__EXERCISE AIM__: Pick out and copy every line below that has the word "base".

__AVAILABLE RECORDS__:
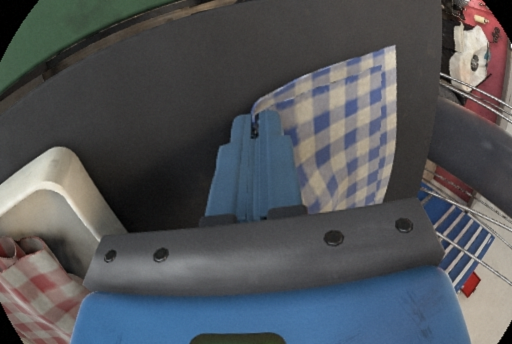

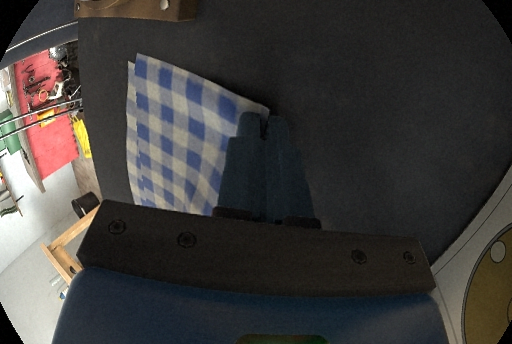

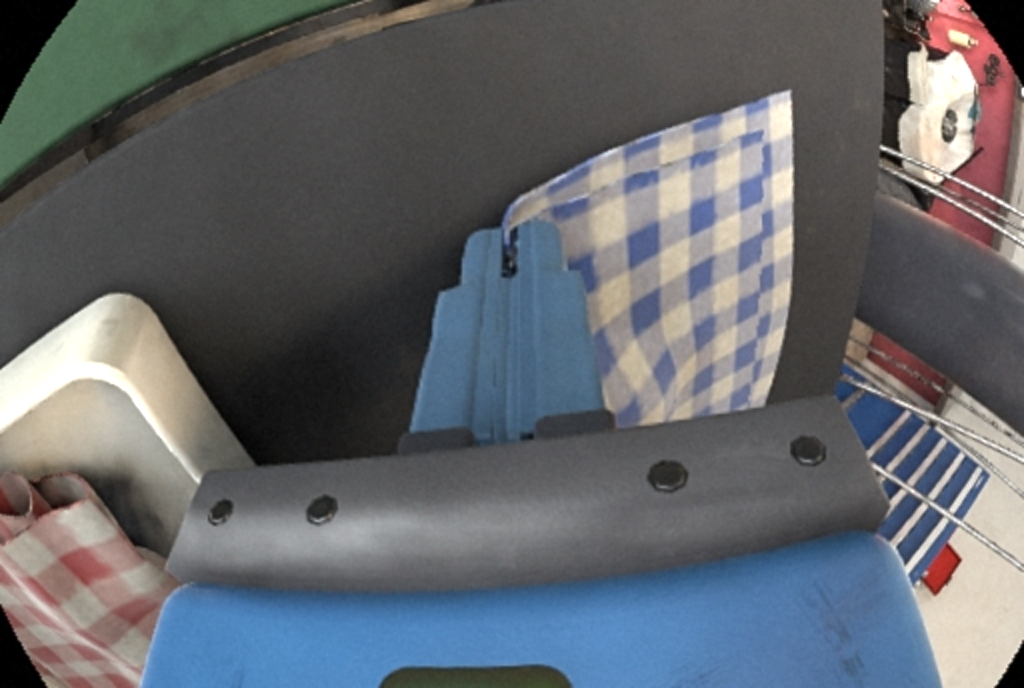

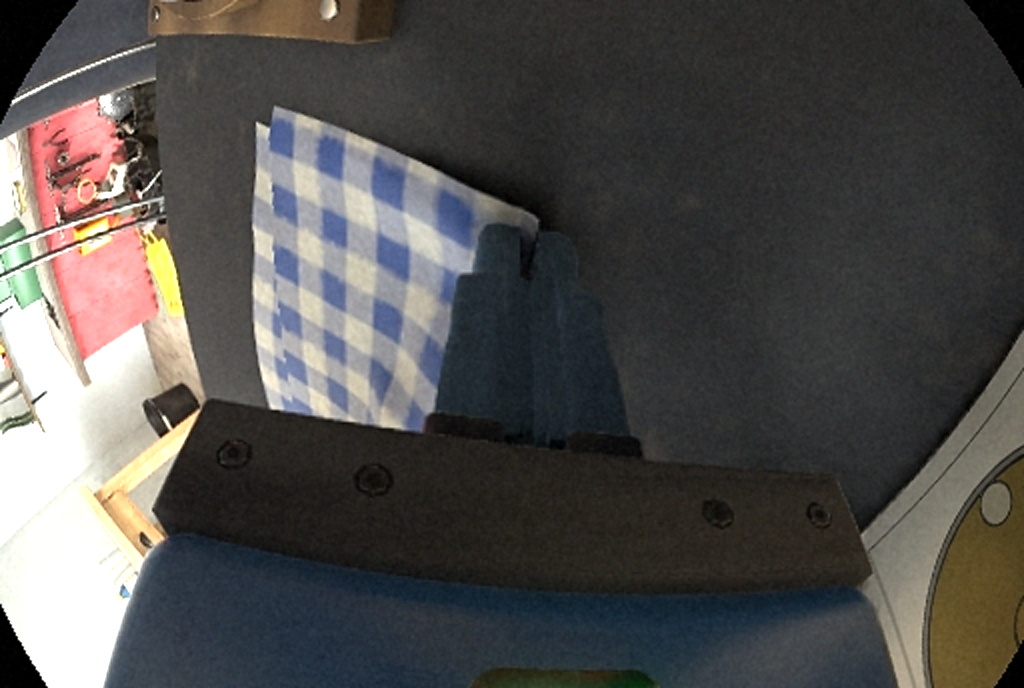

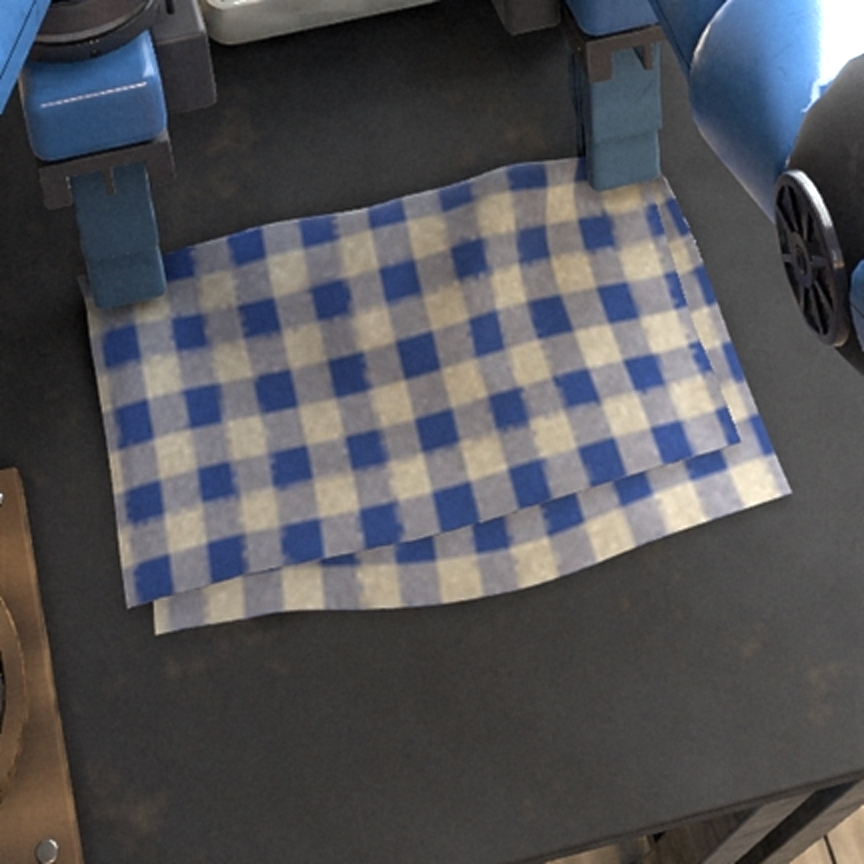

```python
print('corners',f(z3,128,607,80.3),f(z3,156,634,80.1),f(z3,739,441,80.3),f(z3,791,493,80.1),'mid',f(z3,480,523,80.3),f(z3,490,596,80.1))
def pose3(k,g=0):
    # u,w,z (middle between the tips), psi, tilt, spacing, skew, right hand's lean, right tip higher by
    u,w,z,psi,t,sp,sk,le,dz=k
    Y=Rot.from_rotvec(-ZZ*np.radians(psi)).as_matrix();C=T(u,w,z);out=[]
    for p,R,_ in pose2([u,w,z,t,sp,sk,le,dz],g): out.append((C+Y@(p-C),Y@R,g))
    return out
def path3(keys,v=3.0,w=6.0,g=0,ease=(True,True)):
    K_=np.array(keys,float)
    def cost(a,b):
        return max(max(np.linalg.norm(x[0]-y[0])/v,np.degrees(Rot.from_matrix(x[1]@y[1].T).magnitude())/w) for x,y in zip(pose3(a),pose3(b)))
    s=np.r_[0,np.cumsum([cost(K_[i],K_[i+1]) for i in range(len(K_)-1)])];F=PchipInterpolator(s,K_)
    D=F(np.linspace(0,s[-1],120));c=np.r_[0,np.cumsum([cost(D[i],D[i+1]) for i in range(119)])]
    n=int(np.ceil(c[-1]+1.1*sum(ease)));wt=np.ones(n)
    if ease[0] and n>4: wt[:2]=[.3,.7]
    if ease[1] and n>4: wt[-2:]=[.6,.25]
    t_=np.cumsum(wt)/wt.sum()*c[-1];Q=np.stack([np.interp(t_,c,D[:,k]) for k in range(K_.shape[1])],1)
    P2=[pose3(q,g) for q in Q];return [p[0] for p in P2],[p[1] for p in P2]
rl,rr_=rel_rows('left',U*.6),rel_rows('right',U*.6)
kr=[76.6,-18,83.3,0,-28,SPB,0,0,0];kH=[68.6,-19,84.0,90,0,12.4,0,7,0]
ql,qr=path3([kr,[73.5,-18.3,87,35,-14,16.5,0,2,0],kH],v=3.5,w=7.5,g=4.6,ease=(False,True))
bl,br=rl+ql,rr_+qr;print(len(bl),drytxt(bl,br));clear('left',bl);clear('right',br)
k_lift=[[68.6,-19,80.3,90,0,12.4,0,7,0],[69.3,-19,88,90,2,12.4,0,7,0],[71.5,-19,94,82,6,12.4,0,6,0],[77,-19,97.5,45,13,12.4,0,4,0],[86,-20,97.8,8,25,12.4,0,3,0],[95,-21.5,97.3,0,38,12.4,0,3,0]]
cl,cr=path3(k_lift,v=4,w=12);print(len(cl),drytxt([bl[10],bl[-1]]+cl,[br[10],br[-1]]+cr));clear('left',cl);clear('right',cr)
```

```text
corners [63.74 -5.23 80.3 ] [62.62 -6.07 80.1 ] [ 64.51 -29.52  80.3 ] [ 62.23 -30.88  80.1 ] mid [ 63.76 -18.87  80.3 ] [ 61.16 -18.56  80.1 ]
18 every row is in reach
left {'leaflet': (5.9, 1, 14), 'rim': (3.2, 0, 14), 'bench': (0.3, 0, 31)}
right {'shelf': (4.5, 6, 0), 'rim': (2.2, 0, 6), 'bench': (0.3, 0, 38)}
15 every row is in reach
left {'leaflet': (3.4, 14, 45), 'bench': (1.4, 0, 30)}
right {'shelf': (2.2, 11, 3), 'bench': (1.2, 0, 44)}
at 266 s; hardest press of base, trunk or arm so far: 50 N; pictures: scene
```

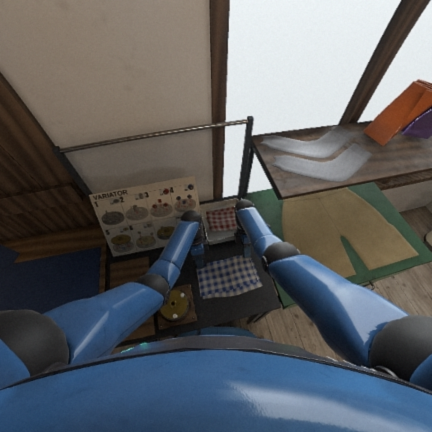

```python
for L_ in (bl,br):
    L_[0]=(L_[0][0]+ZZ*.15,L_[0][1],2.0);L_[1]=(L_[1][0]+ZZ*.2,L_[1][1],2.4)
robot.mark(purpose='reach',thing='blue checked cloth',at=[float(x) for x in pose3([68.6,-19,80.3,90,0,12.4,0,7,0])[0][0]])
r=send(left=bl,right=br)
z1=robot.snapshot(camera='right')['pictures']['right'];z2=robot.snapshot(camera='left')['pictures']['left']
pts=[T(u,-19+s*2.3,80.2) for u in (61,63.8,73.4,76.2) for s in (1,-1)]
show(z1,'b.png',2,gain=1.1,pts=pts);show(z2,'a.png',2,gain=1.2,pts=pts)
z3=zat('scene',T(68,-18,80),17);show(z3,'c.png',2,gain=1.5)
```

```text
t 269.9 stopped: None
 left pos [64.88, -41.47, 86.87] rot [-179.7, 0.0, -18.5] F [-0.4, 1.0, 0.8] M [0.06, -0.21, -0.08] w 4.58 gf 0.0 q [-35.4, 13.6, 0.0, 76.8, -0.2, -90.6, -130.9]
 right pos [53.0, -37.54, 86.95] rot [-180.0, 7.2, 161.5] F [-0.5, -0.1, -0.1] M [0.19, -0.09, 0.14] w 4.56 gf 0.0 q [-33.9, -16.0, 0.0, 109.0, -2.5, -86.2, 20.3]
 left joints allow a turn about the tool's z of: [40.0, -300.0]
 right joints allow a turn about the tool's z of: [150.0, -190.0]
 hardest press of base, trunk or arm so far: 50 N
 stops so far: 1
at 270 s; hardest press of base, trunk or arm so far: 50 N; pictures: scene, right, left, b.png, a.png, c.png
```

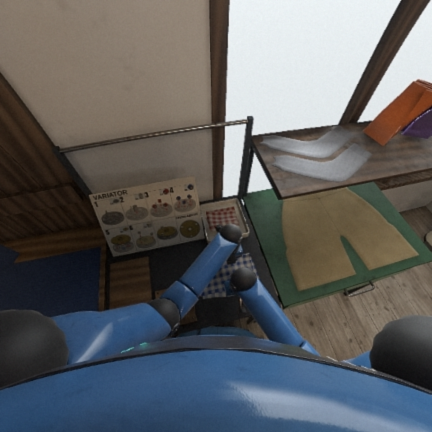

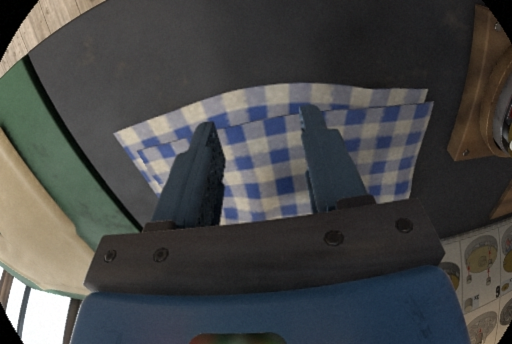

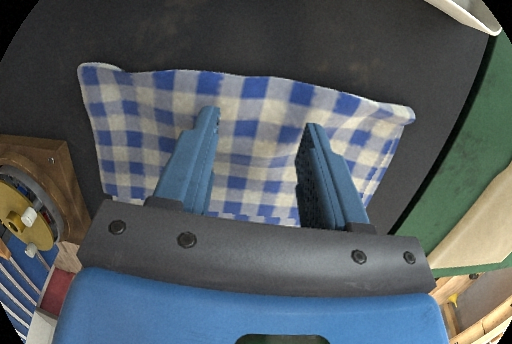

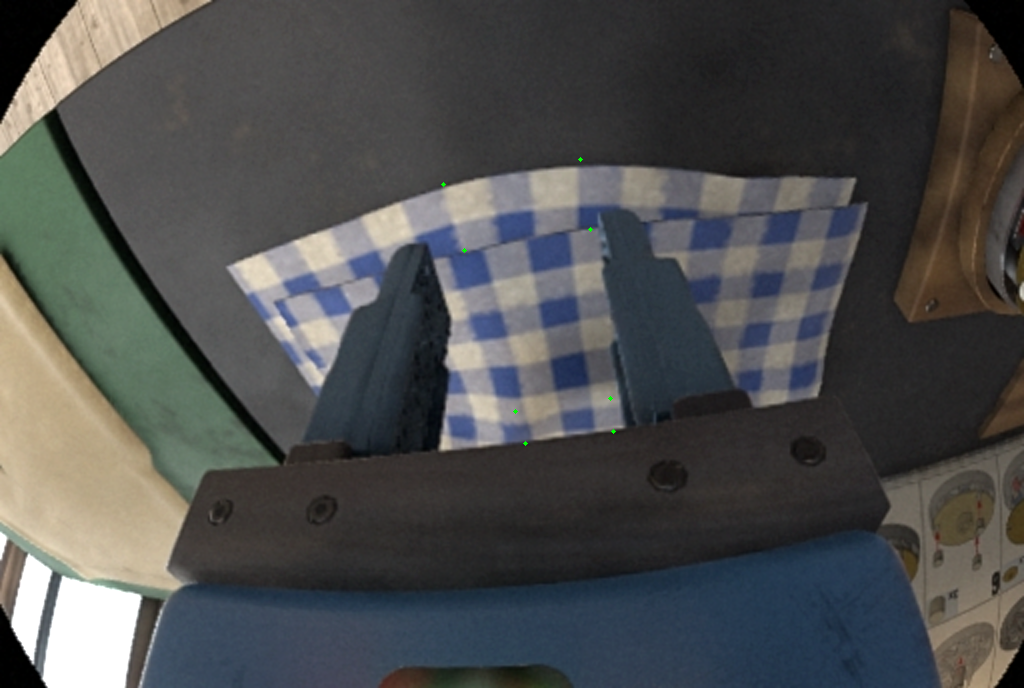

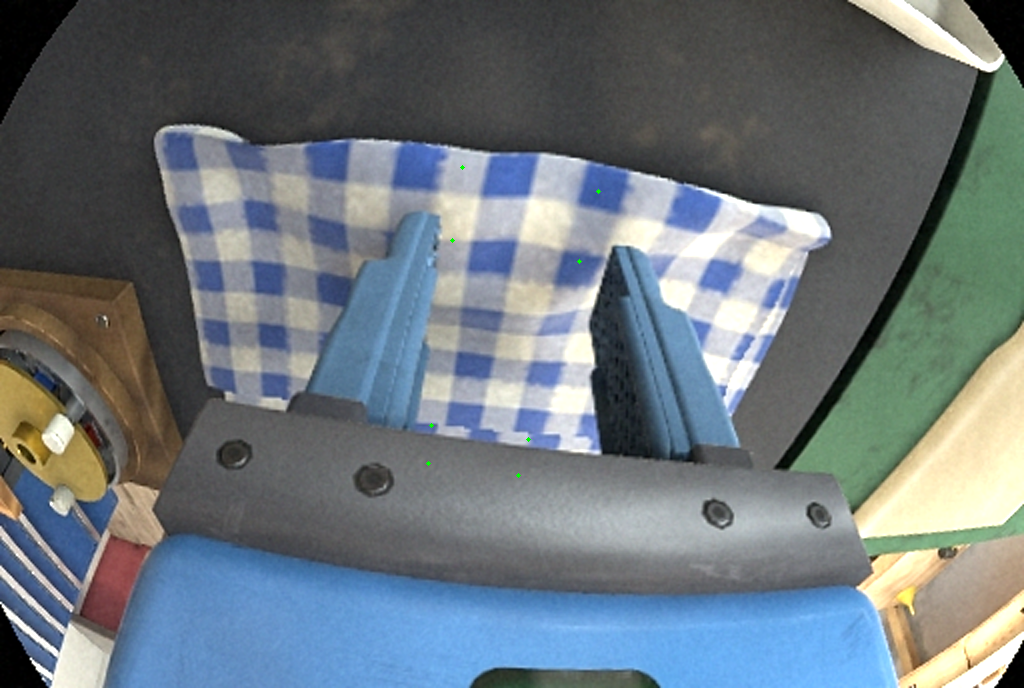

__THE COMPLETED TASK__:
at 266 s; hardest press of base, trunk or arm so far: 50 N; pictures: scene
 hardest press of base, trunk or arm so far: 50 N
at 270 s; hardest press of base, trunk or arm so far: 50 N; pictures: scene, right, left, b.png, a.png, c.png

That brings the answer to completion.